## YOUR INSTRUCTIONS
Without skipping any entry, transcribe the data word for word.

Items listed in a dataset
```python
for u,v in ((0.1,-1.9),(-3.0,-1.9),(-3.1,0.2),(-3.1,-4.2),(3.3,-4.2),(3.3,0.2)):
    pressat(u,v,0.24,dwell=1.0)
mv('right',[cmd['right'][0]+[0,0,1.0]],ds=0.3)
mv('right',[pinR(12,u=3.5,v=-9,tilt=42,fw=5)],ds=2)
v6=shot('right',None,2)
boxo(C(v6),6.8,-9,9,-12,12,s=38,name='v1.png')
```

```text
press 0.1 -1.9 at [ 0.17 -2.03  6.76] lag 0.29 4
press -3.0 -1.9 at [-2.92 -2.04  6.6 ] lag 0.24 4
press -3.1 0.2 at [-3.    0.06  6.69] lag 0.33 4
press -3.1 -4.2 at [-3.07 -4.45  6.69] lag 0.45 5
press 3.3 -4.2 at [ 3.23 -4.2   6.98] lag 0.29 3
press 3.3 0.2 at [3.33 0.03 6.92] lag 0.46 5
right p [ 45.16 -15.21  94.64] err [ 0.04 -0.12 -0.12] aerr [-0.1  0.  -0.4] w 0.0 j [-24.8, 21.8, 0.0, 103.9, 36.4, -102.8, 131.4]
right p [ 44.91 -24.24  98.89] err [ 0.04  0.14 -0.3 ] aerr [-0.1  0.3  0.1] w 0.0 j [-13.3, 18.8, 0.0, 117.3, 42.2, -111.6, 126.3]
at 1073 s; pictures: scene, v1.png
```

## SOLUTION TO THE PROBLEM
```python
for u,v in ((0.1,-1.9),(-3.0,-1.9),(-3.1,0.2),(-3.1,-4.2),(3.3,-4.2),(3.3,0.2)):
    pressat(u,v,0.24,dwell=1.0)
mv('right',[cmd['right'][0]+[0,0,1.0]],ds=0.3)
mv('right',[pinR(12,u=3.5,v=-9,tilt=42,fw=5)],ds=2)
v6=shot('right',None,2)
boxo(C(v6),6.8,-9,9,-12,12,s=38,name='v1.png')
```

```text
press 0.1 -1.9 at [ 0.17 -2.03  6.76] lag 0.29 4
press -3.0 -1.9 at [-2.92 -2.04  6.6 ] lag 0.24 4
press -3.1 0.2 at [-3.    0.06  6.69] lag 0.33 4
press -3.1 -4.2 at [-3.07 -4.45  6.69] lag 0.45 5
press 3.3 -4.2 at [ 3.23 -4.2   6.98] lag 0.29 3
press 3.3 0.2 at [3.33 0.03 6.92] lag 0.46 5
right p [ 45.16 -15.21  94.64] err [ 0.04 -0.12 -0.12] aerr [-0.1  0.  -0.4] w 0.0 j [-24.8, 21.8, 0.0, 103.9, 36.4, -102.8, 131.4]
right p [ 44.91 -24.24  98.89] err [ 0.04  0.14 -0.3 ] aerr [-0.1  0.3  0.1] w 0.0 j [-13.3, 18.8, 0.0, 117.3, 42.2, -111.6, 126.3]
at 1073 s; pictures: scene, v1.png
```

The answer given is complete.